The Whispering Gorilla by Don Wilcox & Return of the Whispering Gorilla by David Reed.

Wow, where to begin?

First, if you have not checked them out, look at the other titles published by Armchair Fiction. They publish a huge number of stories from the pulp era.

As for this book, it may be the best story of a gorilla with the transplanted brain of a man fighting Nazis that I have ever read. On the other hand it is also the worst. (I’ve only read one, of course.)

And that really does sum up this book. The first story is short, about 79 pages, but it is a fast read and deceptive. It reaches 79 pages only because it is printed in a larger font than the longer second story.
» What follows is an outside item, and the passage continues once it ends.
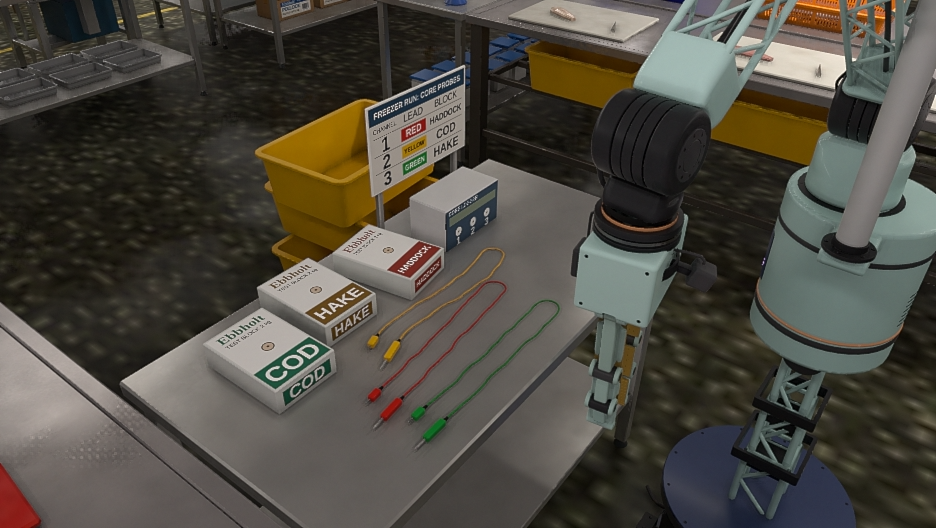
However, it is the better of the two. It is written in a simple and straightforward style but it is surprisingly realistic. Although the Whispering Gorilla talks like a man and dresses and acts like a man, he is still in the body of a gorilla. A sillier story (and yes, I know how silly this already sounds) would have him simply accepted as a talking gorilla. But that never happens in this book. Everyone suspects he is a very eccentric man in a gorilla suit to hide his identity. Not for a second does anyone think he is a real gorilla. As for the plot, the gorilla continues his previous human life as a crusading journalist (whom everyone thinks is a man in a gorilla suit, for some reason) and brings down a ring of war profiteers, before apparently dying at the hands of the police. Ridiculous as it sounds, it is a fun tale.
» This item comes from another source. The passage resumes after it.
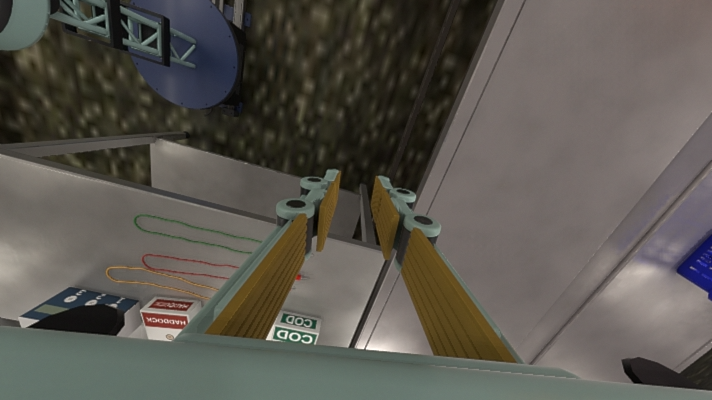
The second, longer story, is written by another, arguably better, author. I say “arguably” because while the writing is more complex and sophisticated than in the first, the plot is ridiculously laughable. The Whispering Gorilla did not die at the end of the first book but was secretly transported back to Africa to recover at the home of the scientist who created him. The problem is that he is slowly losing his humanity, while also becoming leader of all the jungle apes. Well, if it stopped there, this could be a somewhat interesting variation on Tarzan. Problem is the author didn’t stop there. The Whispering Gorilla is not the main character in this story. Neither is the scientist, who had a large part in the first book. Here, the scientist is bed-ridden and does little at all. The main plot is about a group of Nazis who plan to train gorillas to command submarines to sink allied destroyers. In the jungle!

I’ll let that sink in. A group of Nazis who plan to train the gorillas to command submarines to sink allied destroyers.

To that end, they build silly gorilla-sized ships and submarines on wheels and ride them around the jungle like oversized tricycles to teach the gorillas maneuvers that will destroy the enemy ships. This takes only a couple of days, believe it or not,  and the head Nazi is ready to put his plan into action. To say it doesn’t work is really not necessary, is it? The rest of the plot is about resistance fighters and a beautiful girl, with whom the gorilla -of course- falls in love.

This was certainly one of the stranger books I’ve read. I really enjoyed the first story. It was a great example of 40’s pulp fiction. The second story had delusions of grandeur and never lived up to the fun of the first. I’m glad I read it and I’ll probably reread the first story again, but not the second.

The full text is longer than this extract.